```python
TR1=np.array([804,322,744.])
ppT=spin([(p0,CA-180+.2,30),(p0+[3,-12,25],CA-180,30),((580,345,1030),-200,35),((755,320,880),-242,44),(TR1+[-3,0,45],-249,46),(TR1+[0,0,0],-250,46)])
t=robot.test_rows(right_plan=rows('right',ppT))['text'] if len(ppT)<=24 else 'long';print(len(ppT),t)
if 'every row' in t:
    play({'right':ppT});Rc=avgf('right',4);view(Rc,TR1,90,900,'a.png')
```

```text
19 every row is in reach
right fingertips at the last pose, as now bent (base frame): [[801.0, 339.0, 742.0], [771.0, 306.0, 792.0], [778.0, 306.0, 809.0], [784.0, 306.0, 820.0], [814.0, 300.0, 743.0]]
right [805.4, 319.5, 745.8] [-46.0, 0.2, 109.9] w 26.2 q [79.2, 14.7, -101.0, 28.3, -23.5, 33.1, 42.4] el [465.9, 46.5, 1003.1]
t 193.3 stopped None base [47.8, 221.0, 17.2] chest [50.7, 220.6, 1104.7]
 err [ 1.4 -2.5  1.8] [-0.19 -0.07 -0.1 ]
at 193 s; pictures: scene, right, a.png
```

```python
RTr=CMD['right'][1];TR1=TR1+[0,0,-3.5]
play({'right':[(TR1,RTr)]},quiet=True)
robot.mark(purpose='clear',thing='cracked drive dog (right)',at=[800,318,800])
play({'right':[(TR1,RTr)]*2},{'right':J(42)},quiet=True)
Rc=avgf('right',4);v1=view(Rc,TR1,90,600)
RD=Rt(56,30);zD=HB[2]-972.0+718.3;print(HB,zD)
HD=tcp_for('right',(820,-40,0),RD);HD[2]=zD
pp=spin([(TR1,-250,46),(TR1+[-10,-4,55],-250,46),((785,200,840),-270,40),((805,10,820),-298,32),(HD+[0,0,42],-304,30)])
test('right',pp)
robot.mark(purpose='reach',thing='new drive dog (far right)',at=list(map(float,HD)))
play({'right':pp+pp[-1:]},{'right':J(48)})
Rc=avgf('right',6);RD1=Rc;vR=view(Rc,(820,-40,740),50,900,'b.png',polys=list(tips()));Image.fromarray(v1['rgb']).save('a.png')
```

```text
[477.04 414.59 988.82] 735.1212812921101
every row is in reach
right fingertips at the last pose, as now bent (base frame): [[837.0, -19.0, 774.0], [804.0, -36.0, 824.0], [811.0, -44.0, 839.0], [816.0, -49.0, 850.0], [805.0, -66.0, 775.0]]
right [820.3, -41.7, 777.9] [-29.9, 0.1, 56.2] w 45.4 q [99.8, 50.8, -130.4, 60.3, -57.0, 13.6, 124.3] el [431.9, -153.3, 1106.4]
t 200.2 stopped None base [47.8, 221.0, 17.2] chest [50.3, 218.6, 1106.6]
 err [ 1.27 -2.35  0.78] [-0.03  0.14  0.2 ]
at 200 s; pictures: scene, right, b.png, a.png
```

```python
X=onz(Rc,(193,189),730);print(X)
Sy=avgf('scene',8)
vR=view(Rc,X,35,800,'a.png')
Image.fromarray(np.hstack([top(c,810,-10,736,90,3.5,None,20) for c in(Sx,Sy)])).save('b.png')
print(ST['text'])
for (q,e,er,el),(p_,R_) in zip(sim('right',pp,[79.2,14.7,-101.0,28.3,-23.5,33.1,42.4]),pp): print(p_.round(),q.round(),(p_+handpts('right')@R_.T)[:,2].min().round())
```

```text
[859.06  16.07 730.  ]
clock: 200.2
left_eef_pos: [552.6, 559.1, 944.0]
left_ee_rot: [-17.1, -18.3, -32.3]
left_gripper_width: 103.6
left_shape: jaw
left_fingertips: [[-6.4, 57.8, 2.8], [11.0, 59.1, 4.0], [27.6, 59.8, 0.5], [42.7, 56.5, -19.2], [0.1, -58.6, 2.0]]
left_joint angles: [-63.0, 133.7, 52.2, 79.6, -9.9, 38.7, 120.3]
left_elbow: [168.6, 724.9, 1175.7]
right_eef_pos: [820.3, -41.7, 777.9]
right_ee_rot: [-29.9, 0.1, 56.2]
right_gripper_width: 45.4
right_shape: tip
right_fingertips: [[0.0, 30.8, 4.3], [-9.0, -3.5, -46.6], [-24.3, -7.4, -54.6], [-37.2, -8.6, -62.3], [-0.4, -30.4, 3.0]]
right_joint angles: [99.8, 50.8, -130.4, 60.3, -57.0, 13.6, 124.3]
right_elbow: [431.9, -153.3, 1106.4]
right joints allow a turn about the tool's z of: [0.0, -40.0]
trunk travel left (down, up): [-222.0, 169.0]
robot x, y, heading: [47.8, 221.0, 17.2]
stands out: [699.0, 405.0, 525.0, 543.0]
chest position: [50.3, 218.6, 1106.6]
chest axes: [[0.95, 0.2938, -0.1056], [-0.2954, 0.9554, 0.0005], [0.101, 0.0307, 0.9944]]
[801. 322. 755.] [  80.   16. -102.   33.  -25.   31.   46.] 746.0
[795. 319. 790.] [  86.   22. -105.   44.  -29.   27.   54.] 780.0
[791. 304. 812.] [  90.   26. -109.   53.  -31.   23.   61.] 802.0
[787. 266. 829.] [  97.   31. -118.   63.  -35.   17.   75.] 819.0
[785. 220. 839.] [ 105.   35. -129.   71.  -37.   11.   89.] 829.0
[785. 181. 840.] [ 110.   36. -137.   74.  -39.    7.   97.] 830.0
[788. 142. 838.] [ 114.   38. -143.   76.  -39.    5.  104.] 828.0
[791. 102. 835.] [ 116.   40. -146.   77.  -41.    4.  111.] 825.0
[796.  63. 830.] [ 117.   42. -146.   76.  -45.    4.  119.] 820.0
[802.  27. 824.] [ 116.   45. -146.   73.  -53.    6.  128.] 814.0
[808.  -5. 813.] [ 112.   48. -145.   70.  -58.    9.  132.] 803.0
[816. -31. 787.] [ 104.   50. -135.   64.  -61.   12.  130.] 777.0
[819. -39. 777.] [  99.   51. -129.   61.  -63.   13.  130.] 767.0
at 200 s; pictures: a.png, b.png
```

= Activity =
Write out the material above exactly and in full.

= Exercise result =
```python
TR1=np.array([804,322,744.])
ppT=spin([(p0,CA-180+.2,30),(p0+[3,-12,25],CA-180,30),((580,345,1030),-200,35),((755,320,880),-242,44),(TR1+[-3,0,45],-249,46),(TR1+[0,0,0],-250,46)])
t=robot.test_rows(right_plan=rows('right',ppT))['text'] if len(ppT)<=24 else 'long';print(len(ppT),t)
if 'every row' in t:
    play({'right':ppT});Rc=avgf('right',4);view(Rc,TR1,90,900,'a.png')
```

```text
19 every row is in reach
right fingertips at the last pose, as now bent (base frame): [[801.0, 339.0, 742.0], [771.0, 306.0, 792.0], [778.0, 306.0, 809.0], [784.0, 306.0, 820.0], [814.0, 300.0, 743.0]]
right [805.4, 319.5, 745.8] [-46.0, 0.2, 109.9] w 26.2 q [79.2, 14.7, -101.0, 28.3, -23.5, 33.1, 42.4] el [465.9, 46.5, 1003.1]
t 193.3 stopped None base [47.8, 221.0, 17.2] chest [50.7, 220.6, 1104.7]
 err [ 1.4 -2.5  1.8] [-0.19 -0.07 -0.1 ]
at 193 s; pictures: scene, right, a.png
```

```python
RTr=CMD['right'][1];TR1=TR1+[0,0,-3.5]
play({'right':[(TR1,RTr)]},quiet=True)
robot.mark(purpose='clear',thing='cracked drive dog (right)',at=[800,318,800])
play({'right':[(TR1,RTr)]*2},{'right':J(42)},quiet=True)
Rc=avgf('right',4);v1=view(Rc,TR1,90,600)
RD=Rt(56,30);zD=HB[2]-972.0+718.3;print(HB,zD)
HD=tcp_for('right',(820,-40,0),RD);HD[2]=zD
pp=spin([(TR1,-250,46),(TR1+[-10,-4,55],-250,46),((785,200,840),-270,40),((805,10,820),-298,32),(HD+[0,0,42],-304,30)])
test('right',pp)
robot.mark(purpose='reach',thing='new drive dog (far right)',at=list(map(float,HD)))
play({'right':pp+pp[-1:]},{'right':J(48)})
Rc=avgf('right',6);RD1=Rc;vR=view(Rc,(820,-40,740),50,900,'b.png',polys=list(tips()));Image.fromarray(v1['rgb']).save('a.png')
```

```text
[477.04 414.59 988.82] 735.1212812921101
every row is in reach
right fingertips at the last pose, as now bent (base frame): [[837.0, -19.0, 774.0], [804.0, -36.0, 824.0], [811.0, -44.0, 839.0], [816.0, -49.0, 850.0], [805.0, -66.0, 775.0]]
right [820.3, -41.7, 777.9] [-29.9, 0.1, 56.2] w 45.4 q [99.8, 50.8, -130.4, 60.3, -57.0, 13.6, 124.3] el [431.9, -153.3, 1106.4]
t 200.2 stopped None base [47.8, 221.0, 17.2] chest [50.3, 218.6, 1106.6]
 err [ 1.27 -2.35  0.78] [-0.03  0.14  0.2 ]
at 200 s; pictures: scene, right, b.png, a.png
```

```python
X=onz(Rc,(193,189),730);print(X)
Sy=avgf('scene',8)
vR=view(Rc,X,35,800,'a.png')
Image.fromarray(np.hstack([top(c,810,-10,736,90,3.5,None,20) for c in(Sx,Sy)])).save('b.png')
print(ST['text'])
for (q,e,er,el),(p_,R_) in zip(sim('right',pp,[79.2,14.7,-101.0,28.3,-23.5,33.1,42.4]),pp): print(p_.round(),q.round(),(p_+handpts('right')@R_.T)[:,2].min().round())
```

```text
[859.06  16.07 730.  ]
clock: 200.2
left_eef_pos: [552.6, 559.1, 944.0]
left_ee_rot: [-17.1, -18.3, -32.3]
left_gripper_width: 103.6
left_shape: jaw
left_fingertips: [[-6.4, 57.8, 2.8], [11.0, 59.1, 4.0], [27.6, 59.8, 0.5], [42.7, 56.5, -19.2], [0.1, -58.6, 2.0]]
left_joint angles: [-63.0, 133.7, 52.2, 79.6, -9.9, 38.7, 120.3]
left_elbow: [168.6, 724.9, 1175.7]
right_eef_pos: [820.3, -41.7, 777.9]
right_ee_rot: [-29.9, 0.1, 56.2]
right_gripper_width: 45.4
right_shape: tip
right_fingertips: [[0.0, 30.8, 4.3], [-9.0, -3.5, -46.6], [-24.3, -7.4, -54.6], [-37.2, -8.6, -62.3], [-0.4, -30.4, 3.0]]
right_joint angles: [99.8, 50.8, -130.4, 60.3, -57.0, 13.6, 124.3]
right_elbow: [431.9, -153.3, 1106.4]
right joints allow a turn about the tool's z of: [0.0, -40.0]
trunk travel left (down, up): [-222.0, 169.0]
robot x, y, heading: [47.8, 221.0, 17.2]
stands out: [699.0, 405.0, 525.0, 543.0]
chest position: [50.3, 218.6, 1106.6]
chest axes: [[0.95, 0.2938, -0.1056], [-0.2954, 0.9554, 0.0005], [0.101, 0.0307, 0.9944]]
[801. 322. 755.] [  80.   16. -102.   33.  -25.   31.   46.] 746.0
[795. 319. 790.] [  86.   22. -105.   44.  -29.   27.   54.] 780.0
[791. 304. 812.] [  90.   26. -109.   53.  -31.   23.   61.] 802.0
[787. 266. 829.] [  97.   31. -118.   63.  -35.   17.   75.] 819.0
[785. 220. 839.] [ 105.   35. -129.   71.  -37.   11.   89.] 829.0
[785. 181. 840.] [ 110.   36. -137.   74.  -39.    7.   97.] 830.0
[788. 142. 838.] [ 114.   38. -143.   76.  -39.    5.  104.] 828.0
[791. 102. 835.] [ 116.   40. -146.   77.  -41.    4.  111.] 825.0
[796.  63. 830.] [ 117.   42. -146.   76.  -45.    4.  119.] 820.0
[802.  27. 824.] [ 116.   45. -146.   73.  -53.    6.  128.] 814.0
[808.  -5. 813.] [ 112.   48. -145.   70.  -58.    9.  132.] 803.0
[816. -31. 787.] [ 104.   50. -135.   64.  -61.   12.  130.] 777.0
[819. -39. 777.] [  99.   51. -129.   61.  -63.   13.  130.] 767.0
at 200 s; pictures: a.png, b.png
```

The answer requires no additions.